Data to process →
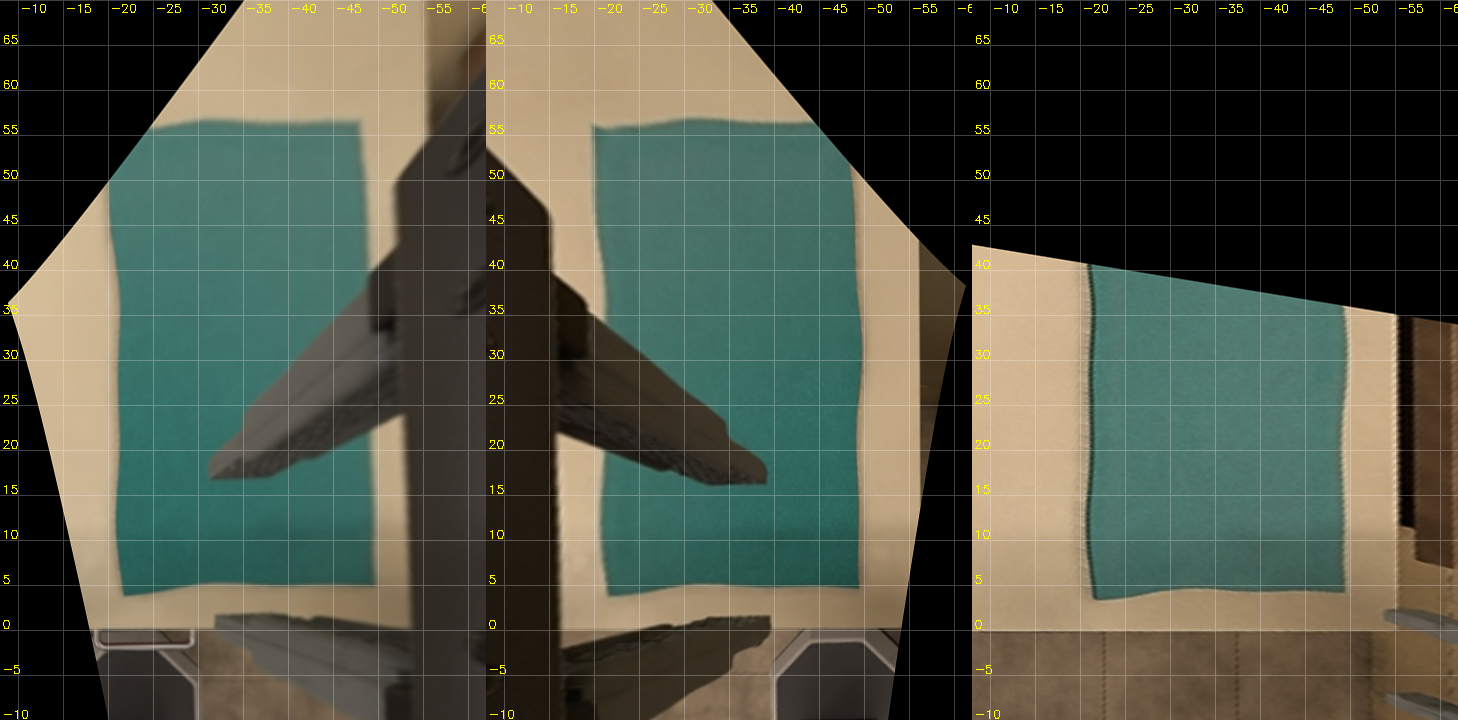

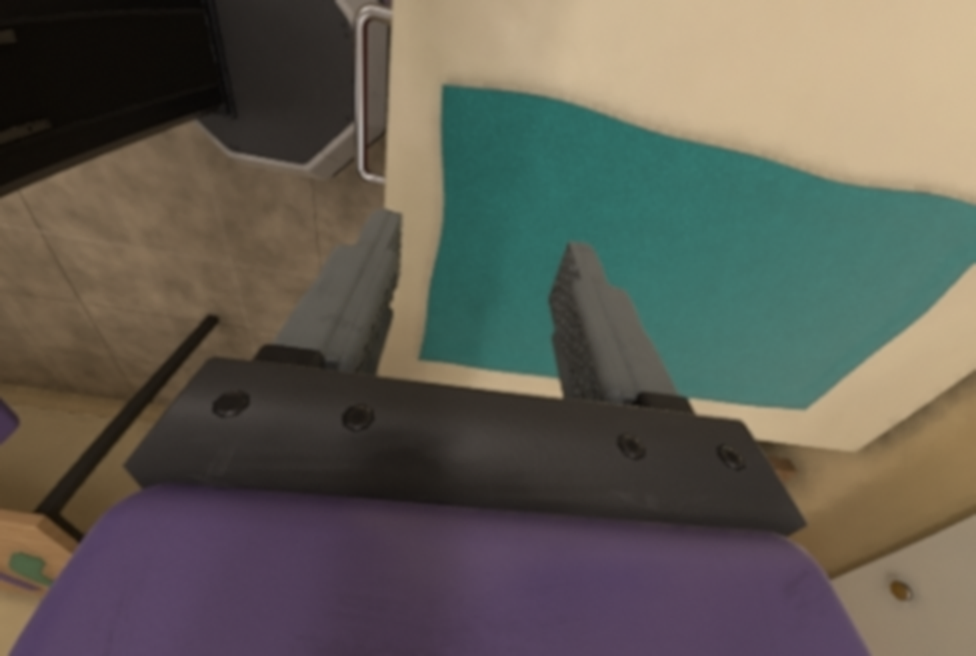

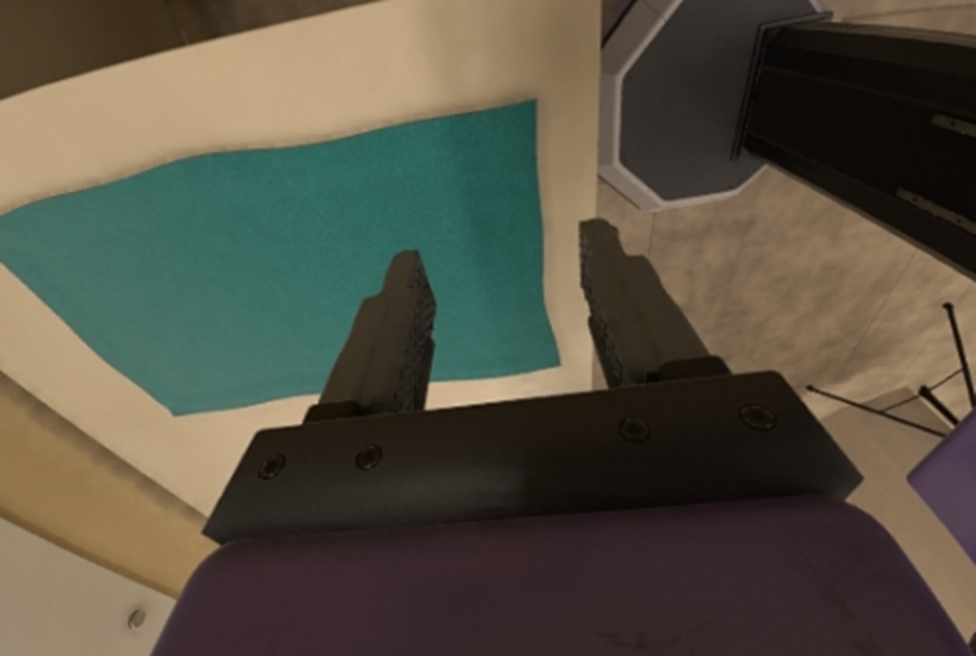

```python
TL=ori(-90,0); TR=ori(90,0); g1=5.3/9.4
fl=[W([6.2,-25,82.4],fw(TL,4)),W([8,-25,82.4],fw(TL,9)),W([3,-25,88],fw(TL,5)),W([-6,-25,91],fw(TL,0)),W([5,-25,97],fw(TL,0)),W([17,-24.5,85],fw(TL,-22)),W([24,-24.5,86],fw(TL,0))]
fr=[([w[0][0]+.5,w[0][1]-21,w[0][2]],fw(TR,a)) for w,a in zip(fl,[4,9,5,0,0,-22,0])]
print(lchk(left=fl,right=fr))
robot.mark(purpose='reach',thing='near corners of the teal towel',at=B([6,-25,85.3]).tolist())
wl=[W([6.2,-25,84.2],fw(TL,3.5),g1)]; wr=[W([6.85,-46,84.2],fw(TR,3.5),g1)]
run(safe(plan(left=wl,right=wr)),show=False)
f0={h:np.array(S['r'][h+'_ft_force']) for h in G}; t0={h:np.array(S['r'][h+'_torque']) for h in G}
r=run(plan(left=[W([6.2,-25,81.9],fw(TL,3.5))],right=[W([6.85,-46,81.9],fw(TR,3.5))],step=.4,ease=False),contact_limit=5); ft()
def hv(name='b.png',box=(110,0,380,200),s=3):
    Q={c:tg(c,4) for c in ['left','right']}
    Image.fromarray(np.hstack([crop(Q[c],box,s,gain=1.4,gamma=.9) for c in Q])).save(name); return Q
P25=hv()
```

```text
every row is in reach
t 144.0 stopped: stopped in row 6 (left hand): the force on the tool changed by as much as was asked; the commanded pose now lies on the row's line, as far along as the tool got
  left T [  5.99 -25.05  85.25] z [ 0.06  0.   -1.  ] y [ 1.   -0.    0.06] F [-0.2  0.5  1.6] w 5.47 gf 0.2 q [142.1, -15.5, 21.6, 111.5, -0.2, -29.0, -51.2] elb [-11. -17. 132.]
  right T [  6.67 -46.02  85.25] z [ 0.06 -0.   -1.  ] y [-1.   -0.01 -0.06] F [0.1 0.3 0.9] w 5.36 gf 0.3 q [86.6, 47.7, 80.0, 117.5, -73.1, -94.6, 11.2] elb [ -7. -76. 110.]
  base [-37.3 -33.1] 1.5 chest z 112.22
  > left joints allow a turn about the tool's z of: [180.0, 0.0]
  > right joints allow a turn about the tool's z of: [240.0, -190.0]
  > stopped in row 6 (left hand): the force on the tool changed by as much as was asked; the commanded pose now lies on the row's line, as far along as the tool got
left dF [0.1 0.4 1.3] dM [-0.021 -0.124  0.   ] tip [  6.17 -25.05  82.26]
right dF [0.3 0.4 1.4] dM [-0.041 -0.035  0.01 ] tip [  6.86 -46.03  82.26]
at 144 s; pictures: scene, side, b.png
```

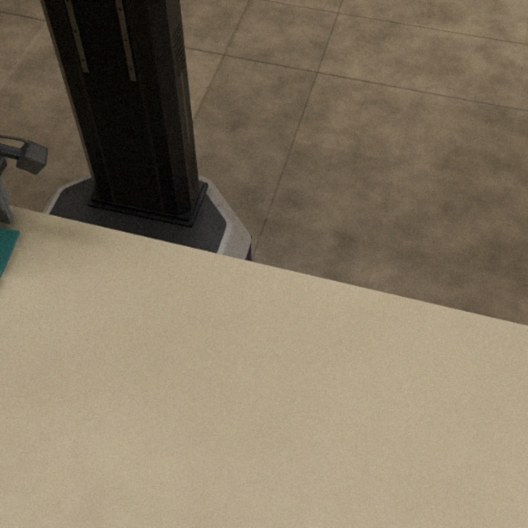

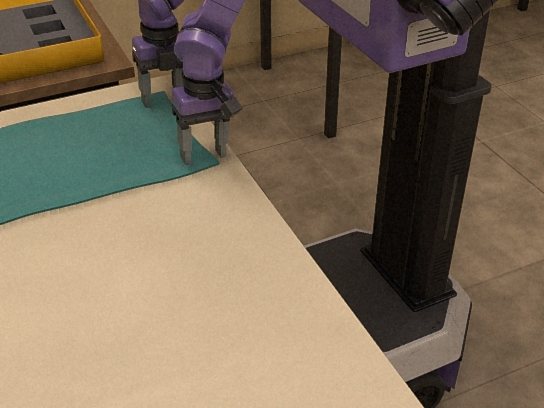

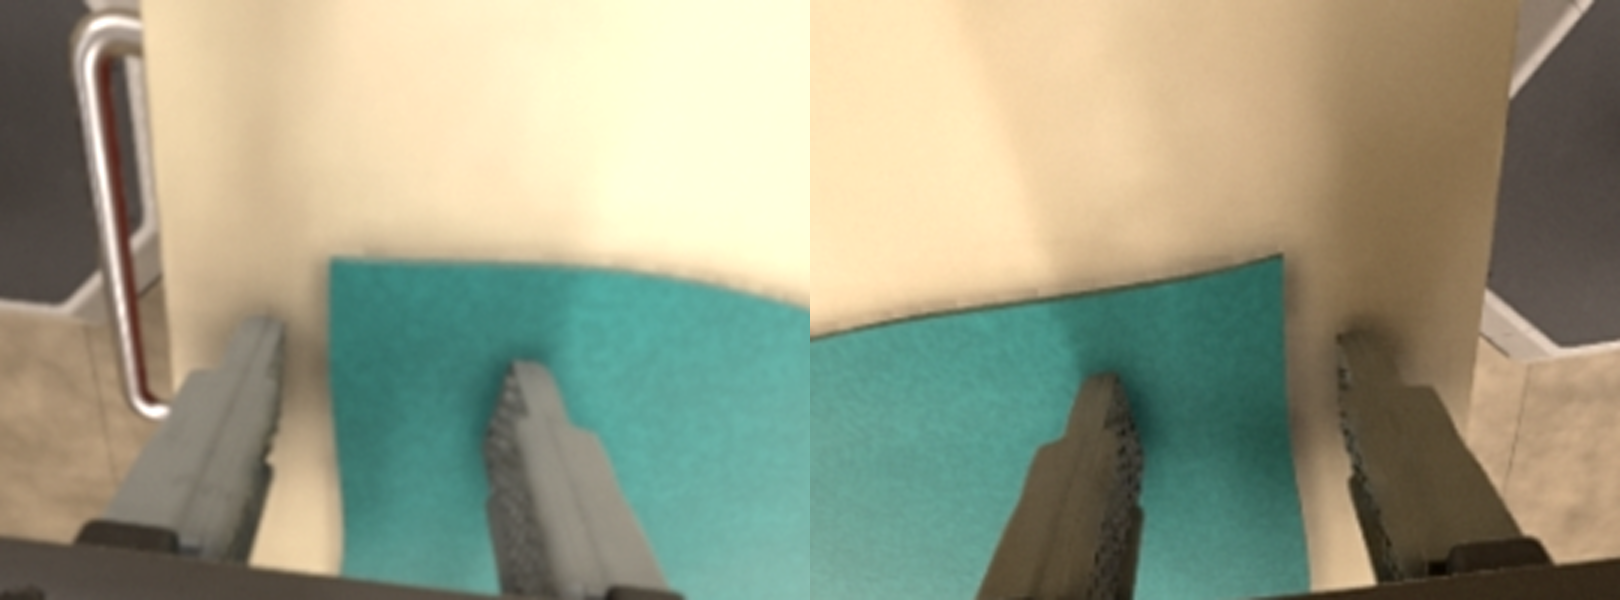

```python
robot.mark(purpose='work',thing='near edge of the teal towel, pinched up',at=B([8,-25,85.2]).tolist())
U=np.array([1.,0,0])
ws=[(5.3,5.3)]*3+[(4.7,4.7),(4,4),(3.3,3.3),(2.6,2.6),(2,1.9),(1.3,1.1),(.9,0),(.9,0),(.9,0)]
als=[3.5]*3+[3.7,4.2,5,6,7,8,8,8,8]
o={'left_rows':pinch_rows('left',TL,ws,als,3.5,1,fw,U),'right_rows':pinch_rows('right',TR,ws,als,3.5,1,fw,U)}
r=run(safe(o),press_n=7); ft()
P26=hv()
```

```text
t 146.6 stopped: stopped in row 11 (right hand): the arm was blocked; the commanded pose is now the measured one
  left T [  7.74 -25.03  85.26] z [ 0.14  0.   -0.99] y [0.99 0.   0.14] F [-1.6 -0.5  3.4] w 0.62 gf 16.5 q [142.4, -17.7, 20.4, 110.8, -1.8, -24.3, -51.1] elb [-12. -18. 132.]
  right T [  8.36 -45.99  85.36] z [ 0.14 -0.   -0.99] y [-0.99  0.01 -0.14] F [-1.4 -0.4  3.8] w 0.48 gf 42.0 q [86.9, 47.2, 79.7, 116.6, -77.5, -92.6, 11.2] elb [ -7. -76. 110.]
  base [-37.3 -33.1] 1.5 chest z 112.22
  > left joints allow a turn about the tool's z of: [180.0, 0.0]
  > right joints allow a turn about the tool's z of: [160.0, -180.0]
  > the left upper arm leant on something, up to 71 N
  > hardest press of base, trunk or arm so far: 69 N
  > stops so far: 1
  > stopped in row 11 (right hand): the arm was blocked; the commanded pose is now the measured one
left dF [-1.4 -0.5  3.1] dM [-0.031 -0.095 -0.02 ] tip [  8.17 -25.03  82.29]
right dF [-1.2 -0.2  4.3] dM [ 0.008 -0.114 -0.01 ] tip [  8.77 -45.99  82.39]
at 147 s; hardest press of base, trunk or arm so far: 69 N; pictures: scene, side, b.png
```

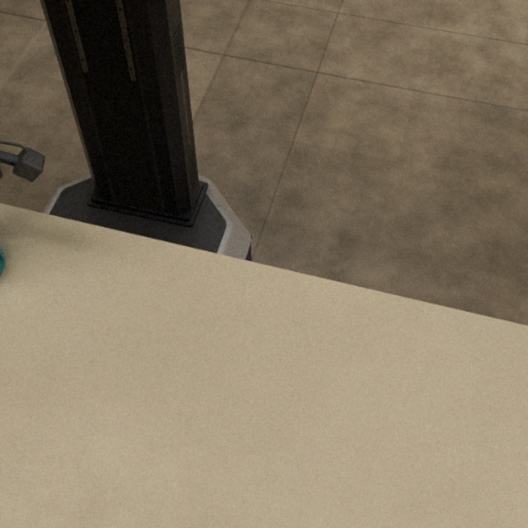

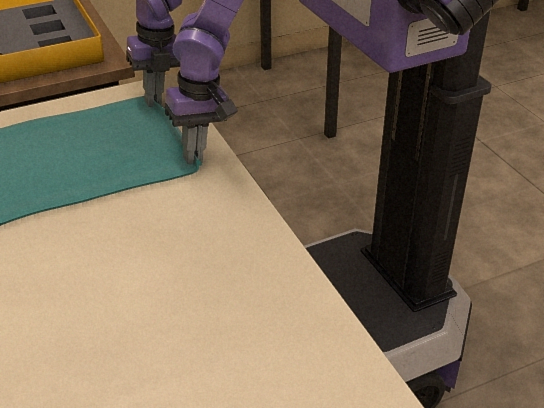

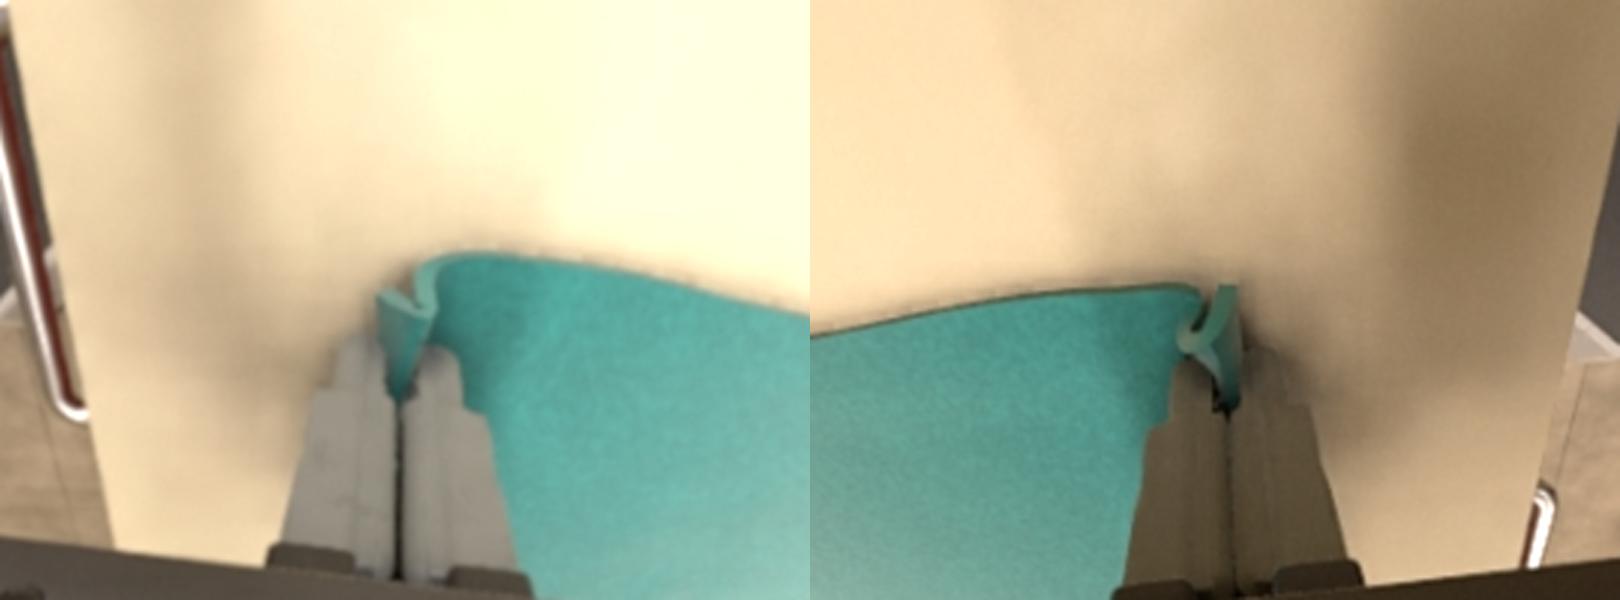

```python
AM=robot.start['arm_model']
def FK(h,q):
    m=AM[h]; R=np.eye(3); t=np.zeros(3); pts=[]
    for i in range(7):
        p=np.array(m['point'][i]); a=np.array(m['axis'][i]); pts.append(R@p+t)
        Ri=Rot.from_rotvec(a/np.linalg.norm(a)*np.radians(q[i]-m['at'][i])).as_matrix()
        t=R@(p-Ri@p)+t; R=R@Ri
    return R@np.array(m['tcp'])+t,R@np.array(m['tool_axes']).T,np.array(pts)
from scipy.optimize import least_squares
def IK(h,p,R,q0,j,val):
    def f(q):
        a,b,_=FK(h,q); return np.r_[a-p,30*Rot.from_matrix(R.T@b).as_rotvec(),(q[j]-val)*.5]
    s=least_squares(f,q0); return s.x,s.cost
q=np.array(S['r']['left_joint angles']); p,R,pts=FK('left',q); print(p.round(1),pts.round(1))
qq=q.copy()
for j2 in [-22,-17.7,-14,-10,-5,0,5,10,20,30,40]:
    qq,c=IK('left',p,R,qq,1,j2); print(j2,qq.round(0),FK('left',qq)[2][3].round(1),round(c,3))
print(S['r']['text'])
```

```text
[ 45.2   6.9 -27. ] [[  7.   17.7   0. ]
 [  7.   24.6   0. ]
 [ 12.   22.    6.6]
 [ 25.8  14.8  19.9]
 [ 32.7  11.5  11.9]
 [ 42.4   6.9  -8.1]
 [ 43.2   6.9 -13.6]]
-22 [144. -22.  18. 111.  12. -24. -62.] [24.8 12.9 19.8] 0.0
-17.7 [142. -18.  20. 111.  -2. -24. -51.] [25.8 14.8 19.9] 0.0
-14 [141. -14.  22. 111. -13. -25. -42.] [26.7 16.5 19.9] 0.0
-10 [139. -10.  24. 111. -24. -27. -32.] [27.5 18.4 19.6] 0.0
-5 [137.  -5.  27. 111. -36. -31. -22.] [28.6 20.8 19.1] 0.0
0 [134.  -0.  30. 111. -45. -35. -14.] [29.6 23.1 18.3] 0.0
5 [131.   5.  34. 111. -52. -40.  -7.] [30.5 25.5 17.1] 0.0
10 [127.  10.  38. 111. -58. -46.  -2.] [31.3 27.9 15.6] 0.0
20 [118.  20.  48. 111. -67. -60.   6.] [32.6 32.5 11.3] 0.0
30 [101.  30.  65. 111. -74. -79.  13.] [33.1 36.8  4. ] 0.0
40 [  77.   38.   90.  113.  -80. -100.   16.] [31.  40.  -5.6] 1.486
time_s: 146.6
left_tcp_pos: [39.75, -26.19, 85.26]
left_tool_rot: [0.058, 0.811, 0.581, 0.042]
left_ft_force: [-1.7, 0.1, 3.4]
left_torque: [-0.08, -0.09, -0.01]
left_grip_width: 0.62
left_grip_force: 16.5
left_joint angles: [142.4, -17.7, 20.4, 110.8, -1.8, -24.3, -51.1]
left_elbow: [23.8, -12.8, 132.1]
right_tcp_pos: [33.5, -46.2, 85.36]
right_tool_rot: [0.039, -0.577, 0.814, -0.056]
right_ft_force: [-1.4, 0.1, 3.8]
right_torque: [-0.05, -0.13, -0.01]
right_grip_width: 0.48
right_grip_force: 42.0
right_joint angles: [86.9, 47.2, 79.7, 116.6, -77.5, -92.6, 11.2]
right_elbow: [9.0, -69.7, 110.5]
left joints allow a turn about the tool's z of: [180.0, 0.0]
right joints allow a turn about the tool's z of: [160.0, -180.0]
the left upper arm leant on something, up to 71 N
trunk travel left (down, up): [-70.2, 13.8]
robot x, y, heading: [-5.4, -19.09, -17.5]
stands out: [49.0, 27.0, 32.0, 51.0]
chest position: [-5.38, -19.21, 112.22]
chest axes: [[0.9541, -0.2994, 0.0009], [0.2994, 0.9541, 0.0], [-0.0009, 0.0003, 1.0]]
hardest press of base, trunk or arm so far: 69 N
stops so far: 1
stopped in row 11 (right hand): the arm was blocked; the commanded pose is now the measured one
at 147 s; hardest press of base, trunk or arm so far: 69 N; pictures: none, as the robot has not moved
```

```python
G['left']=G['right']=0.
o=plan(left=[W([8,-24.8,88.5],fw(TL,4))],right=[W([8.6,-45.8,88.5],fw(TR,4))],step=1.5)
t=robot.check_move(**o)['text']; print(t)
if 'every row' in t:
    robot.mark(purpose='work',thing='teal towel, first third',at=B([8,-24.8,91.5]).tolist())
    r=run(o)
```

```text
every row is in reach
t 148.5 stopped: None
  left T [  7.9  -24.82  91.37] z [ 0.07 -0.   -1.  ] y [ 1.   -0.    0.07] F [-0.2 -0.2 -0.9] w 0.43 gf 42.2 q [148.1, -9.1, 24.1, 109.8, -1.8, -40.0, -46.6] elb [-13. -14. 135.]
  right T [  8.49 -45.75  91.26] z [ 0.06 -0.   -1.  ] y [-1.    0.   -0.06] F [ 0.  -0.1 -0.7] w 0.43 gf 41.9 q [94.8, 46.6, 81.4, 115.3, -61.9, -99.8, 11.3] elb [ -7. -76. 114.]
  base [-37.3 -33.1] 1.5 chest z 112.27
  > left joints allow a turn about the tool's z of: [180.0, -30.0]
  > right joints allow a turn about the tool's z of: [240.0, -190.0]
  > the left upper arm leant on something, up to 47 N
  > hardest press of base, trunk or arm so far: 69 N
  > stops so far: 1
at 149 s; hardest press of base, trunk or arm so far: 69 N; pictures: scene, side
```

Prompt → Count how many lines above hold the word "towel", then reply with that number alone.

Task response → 3